Dear Mike,
I am a different woman because you died.
This is truthful and awful all at once.
Without you, I sense the world around me in a way I never used to.
I feel things so very deeply now.
Everything seeps into me.
The ugliness.
The harshness.
The beauty.
And, the gentleness of life.
I absorb it all.
I feel it to the depths of me.
Even without you, I am surrounded by a good life and lots of love.
Good living and love exists all around me.
But, I can’t receive the love or enjoy my life the way I wish I could because I am lost from here.
I am somewhere else.
It feels like part of me is a million miles from where I physically am taking up space.
I am just not grounded in this life anymore.
Part of my Soul exists some place else now.
You know this. You feel this. And, I know you wish I would cut it out.
I know that you want me to reengage in living my own life.
I want this too. But, it is so very hard.
Both of us know that my life is passing me by because I am lost without you.
It has been 3.5 long years and I have got to get my fucking act together.
I can not spend my life yearning for a life that can’t be. *Sigh.

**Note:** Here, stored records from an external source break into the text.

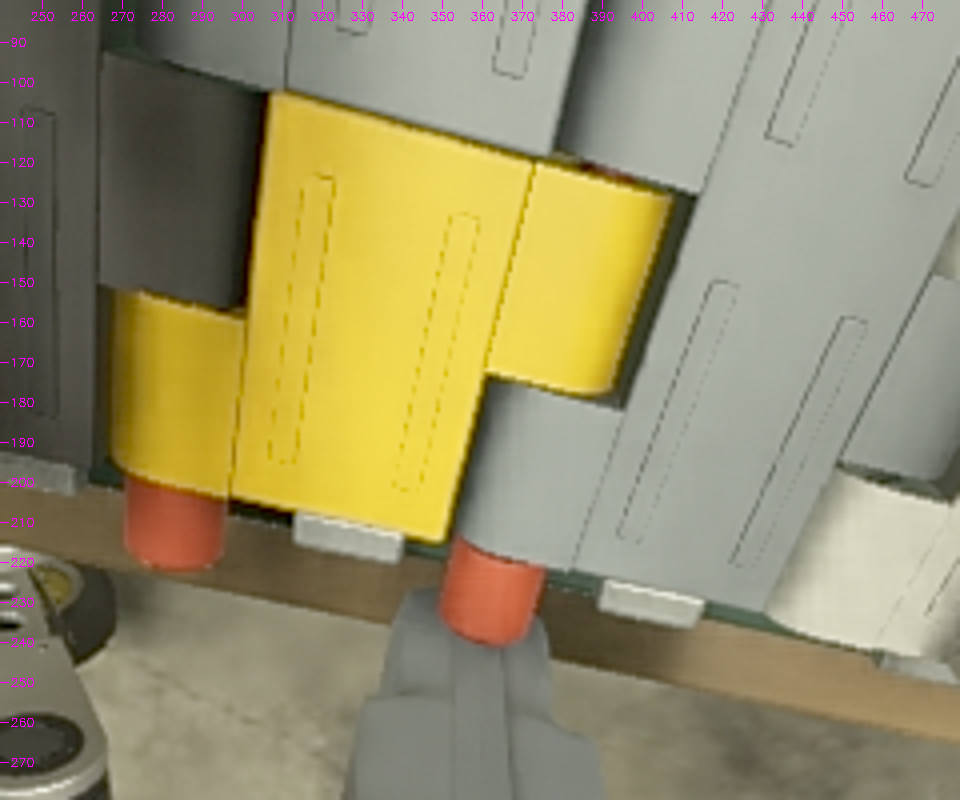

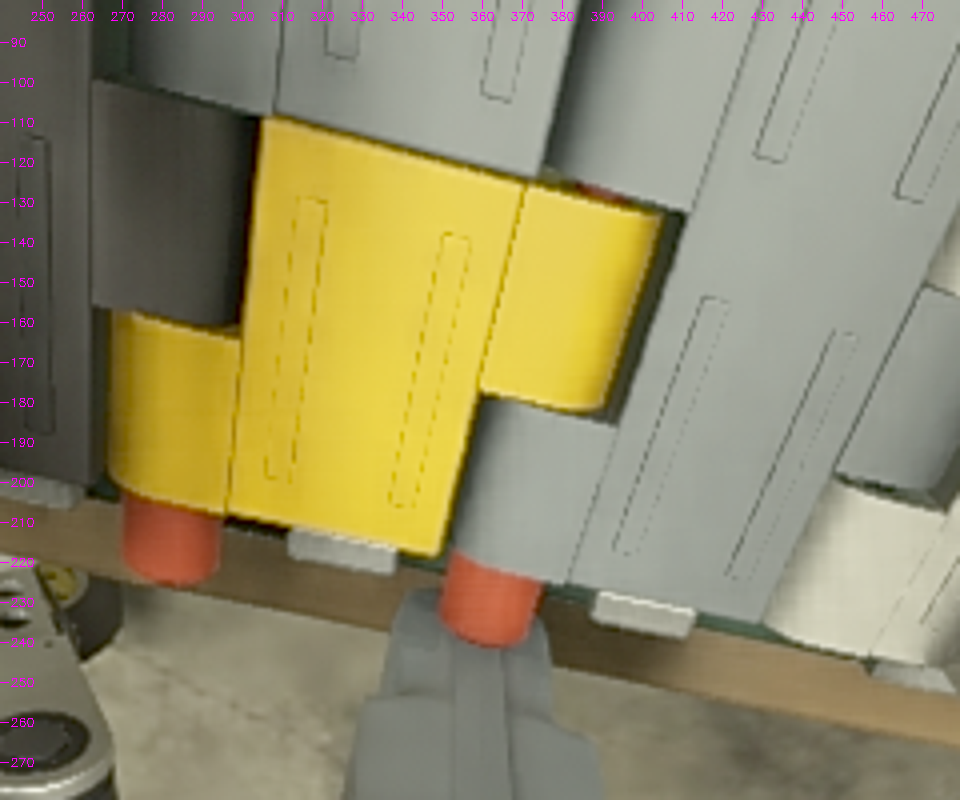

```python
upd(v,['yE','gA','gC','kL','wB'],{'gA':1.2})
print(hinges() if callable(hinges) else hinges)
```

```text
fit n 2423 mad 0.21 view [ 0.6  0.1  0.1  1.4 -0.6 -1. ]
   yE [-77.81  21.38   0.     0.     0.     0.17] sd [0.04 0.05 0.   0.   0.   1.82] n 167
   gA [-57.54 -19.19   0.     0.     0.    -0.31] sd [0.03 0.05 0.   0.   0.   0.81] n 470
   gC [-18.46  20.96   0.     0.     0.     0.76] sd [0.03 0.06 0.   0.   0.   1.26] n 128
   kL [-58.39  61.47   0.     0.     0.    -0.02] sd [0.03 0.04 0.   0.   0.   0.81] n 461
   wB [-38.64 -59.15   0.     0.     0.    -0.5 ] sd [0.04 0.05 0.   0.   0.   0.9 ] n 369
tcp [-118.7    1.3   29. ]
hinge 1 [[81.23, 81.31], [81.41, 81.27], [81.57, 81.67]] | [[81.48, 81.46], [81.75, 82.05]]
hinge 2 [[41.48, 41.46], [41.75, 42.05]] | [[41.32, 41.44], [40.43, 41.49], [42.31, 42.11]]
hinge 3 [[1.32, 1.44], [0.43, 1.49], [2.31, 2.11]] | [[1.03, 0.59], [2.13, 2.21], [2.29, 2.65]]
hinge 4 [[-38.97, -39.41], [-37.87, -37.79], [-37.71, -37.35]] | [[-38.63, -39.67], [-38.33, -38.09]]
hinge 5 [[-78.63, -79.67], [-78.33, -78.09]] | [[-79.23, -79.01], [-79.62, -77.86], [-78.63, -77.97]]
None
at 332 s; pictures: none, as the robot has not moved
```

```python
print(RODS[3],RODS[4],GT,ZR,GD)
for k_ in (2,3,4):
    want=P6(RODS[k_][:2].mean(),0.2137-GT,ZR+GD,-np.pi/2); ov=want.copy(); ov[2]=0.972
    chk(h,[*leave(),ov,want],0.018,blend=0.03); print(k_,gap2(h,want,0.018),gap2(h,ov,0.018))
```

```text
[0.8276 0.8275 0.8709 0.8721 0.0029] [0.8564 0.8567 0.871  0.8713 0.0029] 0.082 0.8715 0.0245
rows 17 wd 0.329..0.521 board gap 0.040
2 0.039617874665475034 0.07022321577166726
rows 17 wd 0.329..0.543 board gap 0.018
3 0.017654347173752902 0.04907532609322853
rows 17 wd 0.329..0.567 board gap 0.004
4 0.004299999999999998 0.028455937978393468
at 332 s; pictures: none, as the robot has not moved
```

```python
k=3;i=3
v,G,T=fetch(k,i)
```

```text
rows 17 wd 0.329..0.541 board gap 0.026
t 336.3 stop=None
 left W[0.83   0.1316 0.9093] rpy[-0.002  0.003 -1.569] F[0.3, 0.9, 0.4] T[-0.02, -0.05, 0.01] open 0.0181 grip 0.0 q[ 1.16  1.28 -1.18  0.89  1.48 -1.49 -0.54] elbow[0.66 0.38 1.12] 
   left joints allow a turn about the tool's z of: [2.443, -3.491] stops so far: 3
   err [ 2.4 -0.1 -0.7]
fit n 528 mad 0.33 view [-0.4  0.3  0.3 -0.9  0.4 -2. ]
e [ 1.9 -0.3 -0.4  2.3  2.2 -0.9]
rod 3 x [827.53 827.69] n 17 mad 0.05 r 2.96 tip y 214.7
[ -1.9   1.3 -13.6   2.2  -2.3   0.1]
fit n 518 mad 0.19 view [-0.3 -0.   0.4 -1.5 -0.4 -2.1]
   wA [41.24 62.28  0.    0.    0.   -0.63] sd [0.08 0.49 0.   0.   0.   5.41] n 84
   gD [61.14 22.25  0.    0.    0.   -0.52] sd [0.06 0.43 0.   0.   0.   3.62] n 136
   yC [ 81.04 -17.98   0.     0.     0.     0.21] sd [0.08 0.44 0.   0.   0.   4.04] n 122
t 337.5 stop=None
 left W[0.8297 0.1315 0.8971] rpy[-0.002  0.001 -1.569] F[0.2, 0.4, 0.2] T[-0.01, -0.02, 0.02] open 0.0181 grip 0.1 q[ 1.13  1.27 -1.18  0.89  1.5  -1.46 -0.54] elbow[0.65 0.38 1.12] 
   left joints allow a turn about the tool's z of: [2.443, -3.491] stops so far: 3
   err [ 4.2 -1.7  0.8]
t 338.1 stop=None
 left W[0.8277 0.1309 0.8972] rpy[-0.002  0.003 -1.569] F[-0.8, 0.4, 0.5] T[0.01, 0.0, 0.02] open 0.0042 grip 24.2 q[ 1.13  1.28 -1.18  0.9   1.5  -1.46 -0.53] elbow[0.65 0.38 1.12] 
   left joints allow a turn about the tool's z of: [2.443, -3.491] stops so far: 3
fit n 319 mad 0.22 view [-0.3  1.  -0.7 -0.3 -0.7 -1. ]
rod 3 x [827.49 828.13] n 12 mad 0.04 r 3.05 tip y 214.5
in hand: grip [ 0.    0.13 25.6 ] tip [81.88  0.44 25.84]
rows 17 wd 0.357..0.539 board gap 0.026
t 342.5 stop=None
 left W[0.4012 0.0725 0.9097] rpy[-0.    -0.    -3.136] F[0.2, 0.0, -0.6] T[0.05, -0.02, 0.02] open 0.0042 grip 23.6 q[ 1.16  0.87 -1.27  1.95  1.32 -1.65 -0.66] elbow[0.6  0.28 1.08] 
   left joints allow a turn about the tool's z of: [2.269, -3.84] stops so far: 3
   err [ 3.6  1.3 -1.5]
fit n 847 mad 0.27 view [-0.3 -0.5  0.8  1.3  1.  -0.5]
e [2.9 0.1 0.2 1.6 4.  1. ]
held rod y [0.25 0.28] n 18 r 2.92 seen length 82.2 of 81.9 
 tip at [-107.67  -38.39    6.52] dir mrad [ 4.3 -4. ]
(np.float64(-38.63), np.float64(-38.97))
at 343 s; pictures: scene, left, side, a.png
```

Since you died, I am able to see holiness in the ordinary.
I see the beauty in an ordinary life.
I witness beauty in modest moments.
And, this makes me want to reengage in a full life again.
The magic of life is casually stirring inside me again – thankfully.
In the future, this sacred stuff will become part of me as easily as canned fruit mixes into a jello mould.
It will all blend back together for me because it feels so familiar.
It is not lost on me. I recognize a beautiful life because of you.
You made me know the best of life and love and I am a better woman for it.
Thank you Mike.
When you first died I cried when I thought of you. Now, 3.5 years later I smile when I think of you. I am filled with such gratitude for what was. I am thankful that we chose to share part of our lives together. It was magic.
But, despite my gratitude, without you, I have grown quieter. I didn’t mean to, but it became necessary to I live inside my head – a lot. When you died, I purposefully detached myself from the world. I’ve had to. There was no other way to push through this. I’ve had to retreat inward in order to survive the mess that is your death. And, for a long, long time I lost myself into the nothingness that is now you. Mike, somehow, without you, I’ve become more of everything. Maybe that is your lasting gift to me.
Like a well used library book, without you, I am held by the hands of many.
Many people have loved me in your absence.
But, I miss being loved by you.
I miss being yours.
Now, no one calls me their own – yet.
Yet. A little but significant word placed in that particular sentence.
I do know. I have known all along.
I don’t know how, but I just know that I will be another man’s girl one day.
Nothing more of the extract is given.